Erfassung von Gemeinkosten
Zunächst ist es wichtig, dass Sie in der Kostenträgerrechnung untersuchen, ob Sie anfallende Ausgaben einer Ursache zuordnen können und um welche es sich dabei handelt. Hierfür bedarf es der Erfassung sämtlicher für das Thema relevanter Informationen. Dazu zählen beispielsweise:
- Kostenstelle
- Maschinen
- Prozesse
- Mitarbeiter
Um die Arbeit im Controlling zu erleichtern, gehören zur internen Dokumentation Belege wie Lohnabrechnungen oder Entnahmescheine. Wenn diese Daten und Informationen vorhanden sind, lassen sich Gemeinkosten erfassen.
Wie werden Gemeinkosten den Kostenträgern zugewiesen?

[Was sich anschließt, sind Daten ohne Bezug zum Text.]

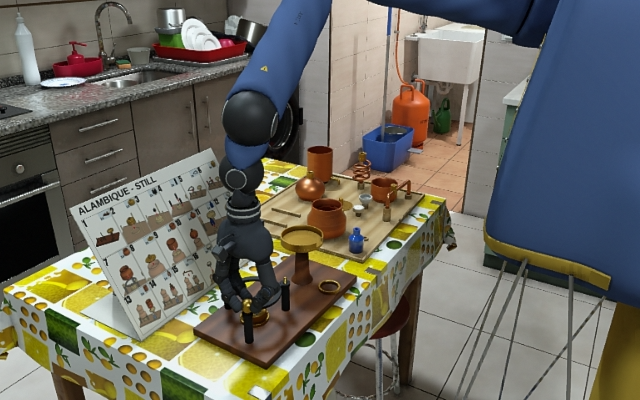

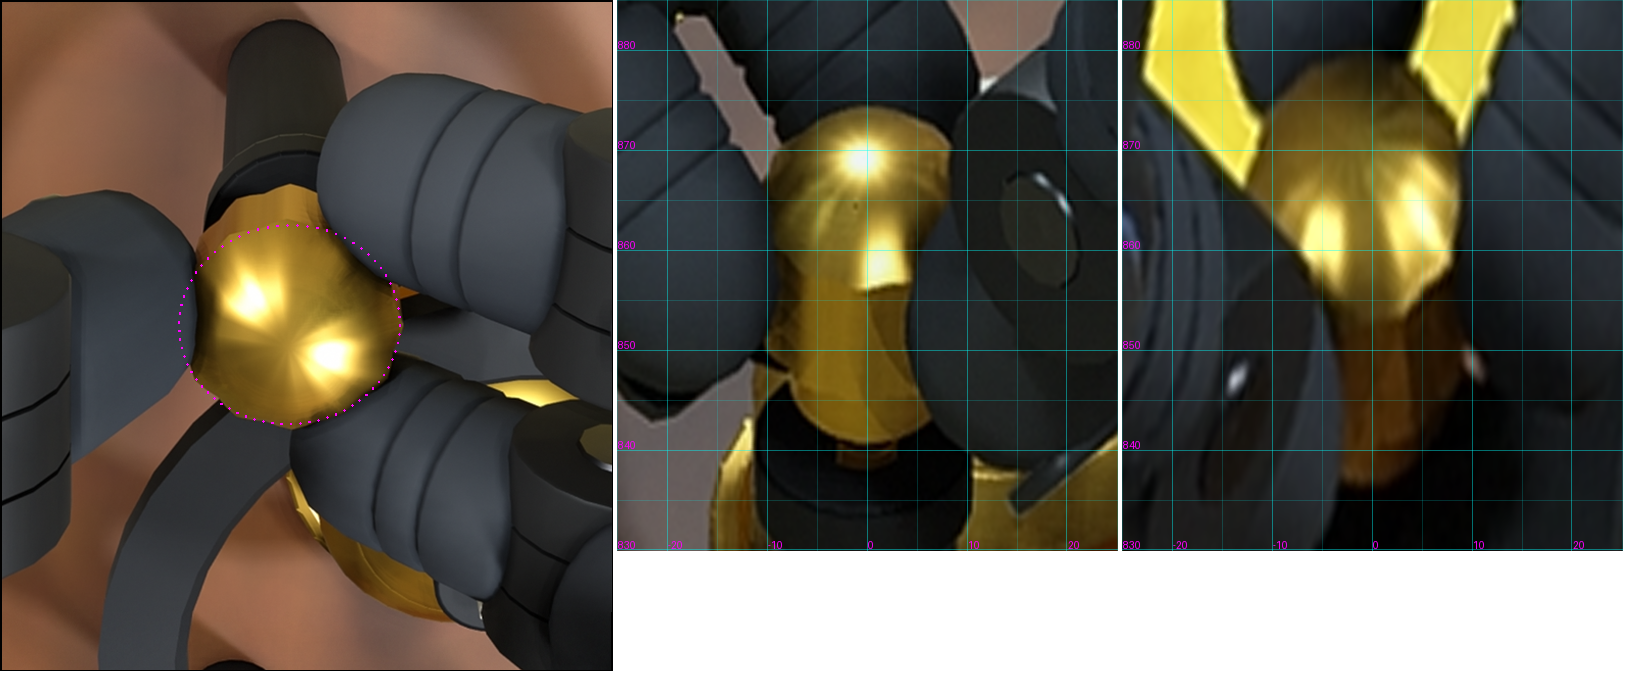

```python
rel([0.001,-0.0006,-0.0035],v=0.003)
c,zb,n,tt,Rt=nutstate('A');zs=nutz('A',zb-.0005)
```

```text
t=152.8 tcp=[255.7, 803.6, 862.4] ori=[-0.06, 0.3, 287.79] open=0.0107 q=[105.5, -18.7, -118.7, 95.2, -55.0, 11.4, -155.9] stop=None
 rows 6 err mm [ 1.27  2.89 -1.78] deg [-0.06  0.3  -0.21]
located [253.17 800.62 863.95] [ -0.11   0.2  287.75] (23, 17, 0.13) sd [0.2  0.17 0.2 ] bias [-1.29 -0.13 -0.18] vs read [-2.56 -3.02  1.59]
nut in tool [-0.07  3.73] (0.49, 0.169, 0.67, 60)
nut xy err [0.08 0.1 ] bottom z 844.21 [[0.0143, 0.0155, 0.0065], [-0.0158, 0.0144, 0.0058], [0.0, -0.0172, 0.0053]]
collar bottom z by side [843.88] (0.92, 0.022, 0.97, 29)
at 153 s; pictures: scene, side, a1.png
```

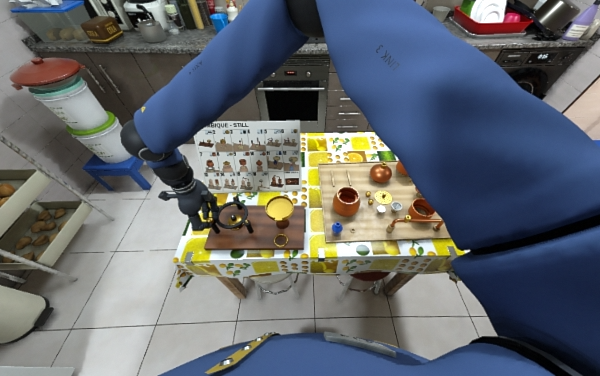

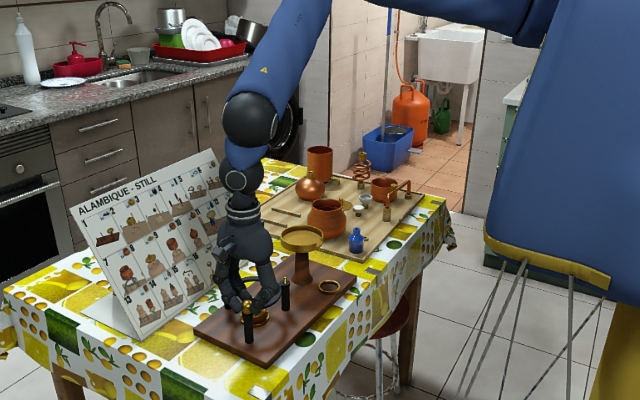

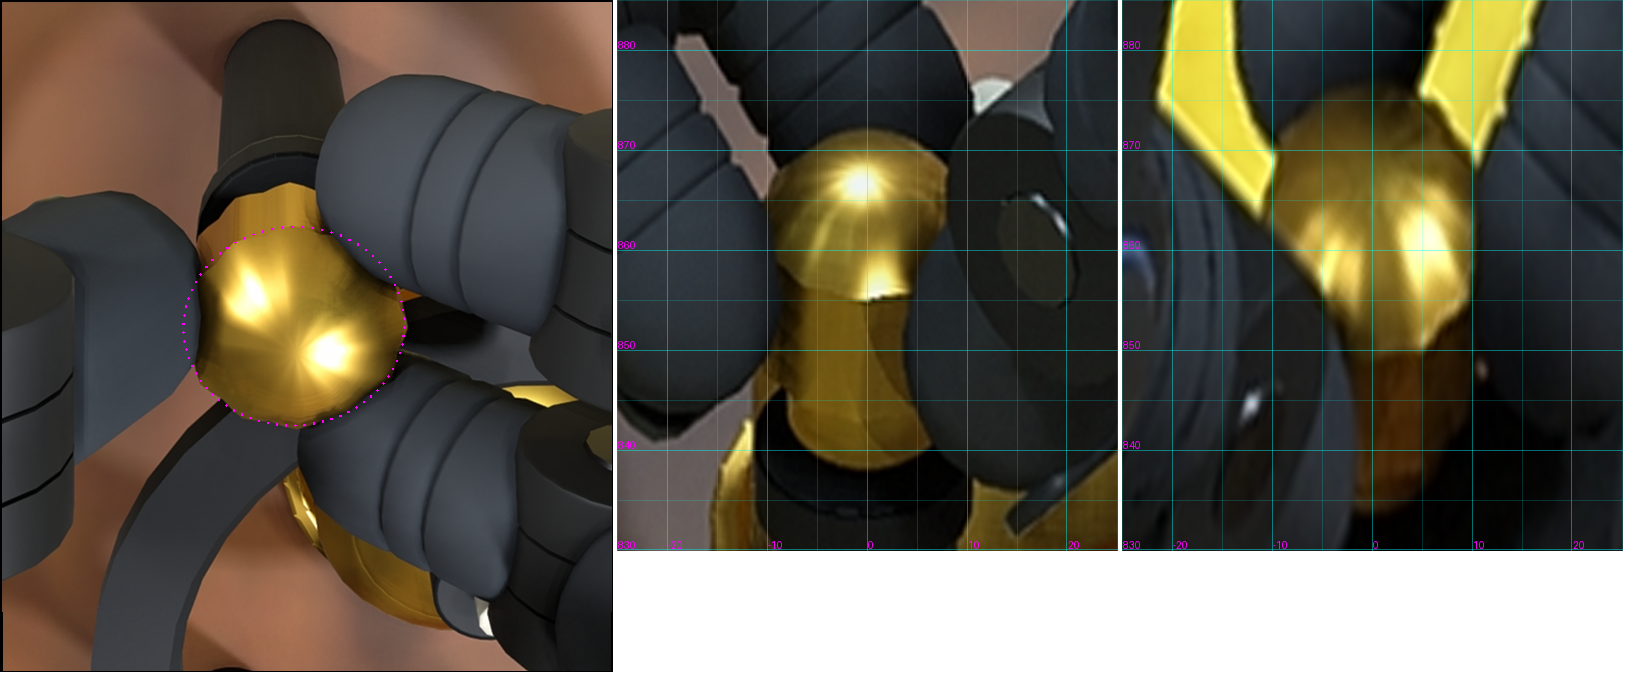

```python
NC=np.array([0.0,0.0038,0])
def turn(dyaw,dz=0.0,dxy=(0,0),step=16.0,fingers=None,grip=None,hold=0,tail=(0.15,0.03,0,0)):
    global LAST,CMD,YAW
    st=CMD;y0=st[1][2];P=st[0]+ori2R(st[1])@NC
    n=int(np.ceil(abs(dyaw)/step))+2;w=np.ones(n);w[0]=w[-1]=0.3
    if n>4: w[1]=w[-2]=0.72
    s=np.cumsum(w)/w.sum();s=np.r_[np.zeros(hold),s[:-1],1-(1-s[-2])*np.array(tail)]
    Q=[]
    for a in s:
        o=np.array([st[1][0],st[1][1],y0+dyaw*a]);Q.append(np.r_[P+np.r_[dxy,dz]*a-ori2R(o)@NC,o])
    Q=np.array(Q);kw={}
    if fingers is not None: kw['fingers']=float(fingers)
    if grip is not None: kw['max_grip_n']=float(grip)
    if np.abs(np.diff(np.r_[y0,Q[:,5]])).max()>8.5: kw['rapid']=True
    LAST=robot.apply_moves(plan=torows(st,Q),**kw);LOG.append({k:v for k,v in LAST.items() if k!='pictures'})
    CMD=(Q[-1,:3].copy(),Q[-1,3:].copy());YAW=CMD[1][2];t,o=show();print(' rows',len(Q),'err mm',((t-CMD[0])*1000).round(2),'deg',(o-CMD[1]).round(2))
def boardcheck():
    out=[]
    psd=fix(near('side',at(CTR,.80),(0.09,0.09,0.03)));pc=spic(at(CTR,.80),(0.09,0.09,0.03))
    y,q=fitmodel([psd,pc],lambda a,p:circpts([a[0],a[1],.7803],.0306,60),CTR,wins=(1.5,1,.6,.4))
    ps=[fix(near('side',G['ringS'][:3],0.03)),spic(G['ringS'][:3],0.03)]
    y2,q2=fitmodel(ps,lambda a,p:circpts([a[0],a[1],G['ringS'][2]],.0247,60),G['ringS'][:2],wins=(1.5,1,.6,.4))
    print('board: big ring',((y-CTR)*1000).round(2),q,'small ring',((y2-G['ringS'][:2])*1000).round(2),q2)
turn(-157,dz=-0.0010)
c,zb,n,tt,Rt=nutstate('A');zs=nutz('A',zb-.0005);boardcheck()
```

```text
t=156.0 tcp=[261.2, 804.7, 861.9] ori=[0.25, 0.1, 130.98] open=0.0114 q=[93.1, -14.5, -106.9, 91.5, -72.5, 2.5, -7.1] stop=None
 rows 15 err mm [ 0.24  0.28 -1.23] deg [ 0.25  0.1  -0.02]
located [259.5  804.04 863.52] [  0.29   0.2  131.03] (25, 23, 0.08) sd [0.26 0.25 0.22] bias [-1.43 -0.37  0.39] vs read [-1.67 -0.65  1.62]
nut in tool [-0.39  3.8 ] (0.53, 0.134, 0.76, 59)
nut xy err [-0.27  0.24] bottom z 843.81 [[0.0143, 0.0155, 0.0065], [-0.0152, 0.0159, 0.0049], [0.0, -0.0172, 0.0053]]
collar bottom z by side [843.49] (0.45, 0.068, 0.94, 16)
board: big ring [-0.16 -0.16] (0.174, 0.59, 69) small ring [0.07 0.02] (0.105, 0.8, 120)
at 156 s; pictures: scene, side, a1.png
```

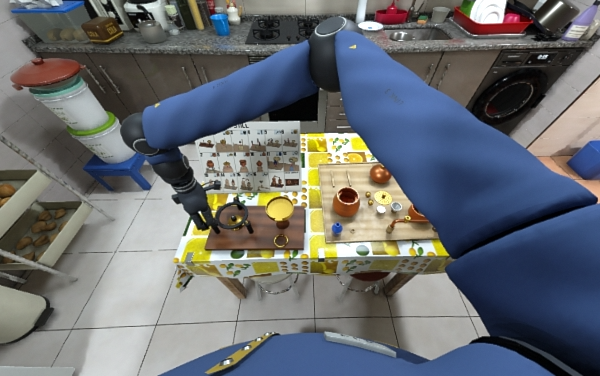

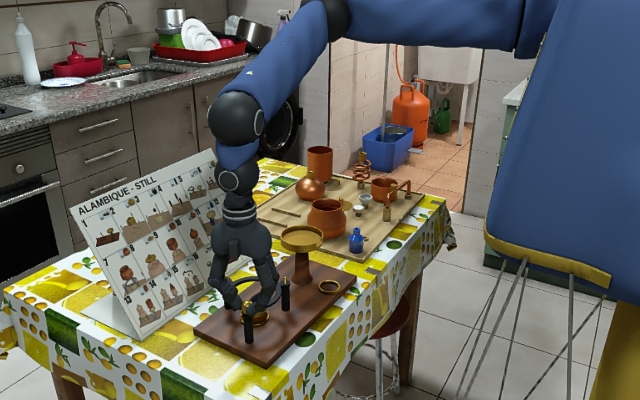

Da Gemeinkosten nicht im direkten Zusammenhang mit hergestellten Produkten oder erbrachten Dienstleistungen stehen, müssen Sie in der Kostenrechnung verschiedene Rechnungsverfahren vorschalten. Damit können Sie die Kosten im ersten Schritt sammeln und im zweiten Schritt auf Kostenstellen verteilen und auf die Kostenträger verrechnen. Als Kostenrechnungssystem nutzen Unternehmen in der Regel eine Kostenstellenrechnung. Da Sie jedoch oftmals einzelne Untersuchungen durchführen müssen, finden sowohl die Gemeinkostenwertanalyse als auch die Prozesskostenrechnung Verwendung.
Kostenstellenrechnung
In erster Linie ist die Kostenstellenrechnung dafür zuständig, den Gemeinkostenblock zu strukturieren und im Idealfall zu minimieren. Das geschieht, indem sie die einzelnen Ausgaben den entsprechenden Kostenstellen zuordnet (auch: Zuschlagskalkulation). Anschließend erhalten verschiedene Dienstleistungsabteilungen die Informationen und teilen die Gemeinkosten auf die Hauptkostenstellen auf. Durch die aus dem Betriebsabrechnungsbogen ermittelten Gemeinkostenzuschlagssätze können dann die Verrechnungen auf die Kostenträger erfolgen. Zudem gilt die Kostenstellenrechnung als Voraussetzung für die nun folgende Gemeinkostenüberwachung und -budgetierung.
Gemeinkostenwertanalyse (GWA)
Zunächst gilt: Tätigkeiten verursachen Gemeinkosten. Es obliegt den Empfängern, einer erbrachten Leistung einen entsprechenden Wert zuzuordnen. Hinzu kommt die Tatsache, dass man nicht nur einen Wert, sondern selbstverständlich auch Kosten zuzurechnen versucht. Dieses Vorgehen soll verhindern, dass Unternehmen zu einem späteren Zeitpunkt feststellen, dass manche Tätigkeiten gar nicht notwendig waren und deren Ergebnisse zudem zu niedrig bewertet wurden.
Prozesskostenrechnung
Hierbei erfolgt eine Betrachtung unabhängig von der Kostenstelle. Stattdessen fokussiert sich die Prozesskostenrechnung auf die Abläufe selbst, die die Gemeinkosten verursacht haben. Dadurch ist es möglich, die einzelnen Kosten zu ermitteln. Im Detail werden dabei einzelne Prozessschritte beurteilt, wie zum Beispiel:
- Auftragsabwicklung
- Materialbestellung
- Mitarbeiterbetreuung
- Produktkonstruktion
Die Gemeinkosten werden im Rahmen der Prozesskostenrechnung in möglichst kleine Teile zerlegt, damit sie besser beurteilbar und zugunsten des Unternehmenserfolgs beeinflussbar sind.
Fazit
Gemeinkosten sind alle Kosten, die nicht unmittelbar einem bestimmten Produkt oder einer bestimmten Dienstleistung zugeordnet werden können. Sie sind ein wichtiger Bestandteil der Kostenrechnung und können in primäre und sekundäre Gemeinkosten unterteilt werden. Um sie zu senken, gibt es verschiedene Möglichkeiten, wie zum Beispiel eine effizientere Organisation der Arbeitsprozesse oder die Optimierung der Materialbeschaffung.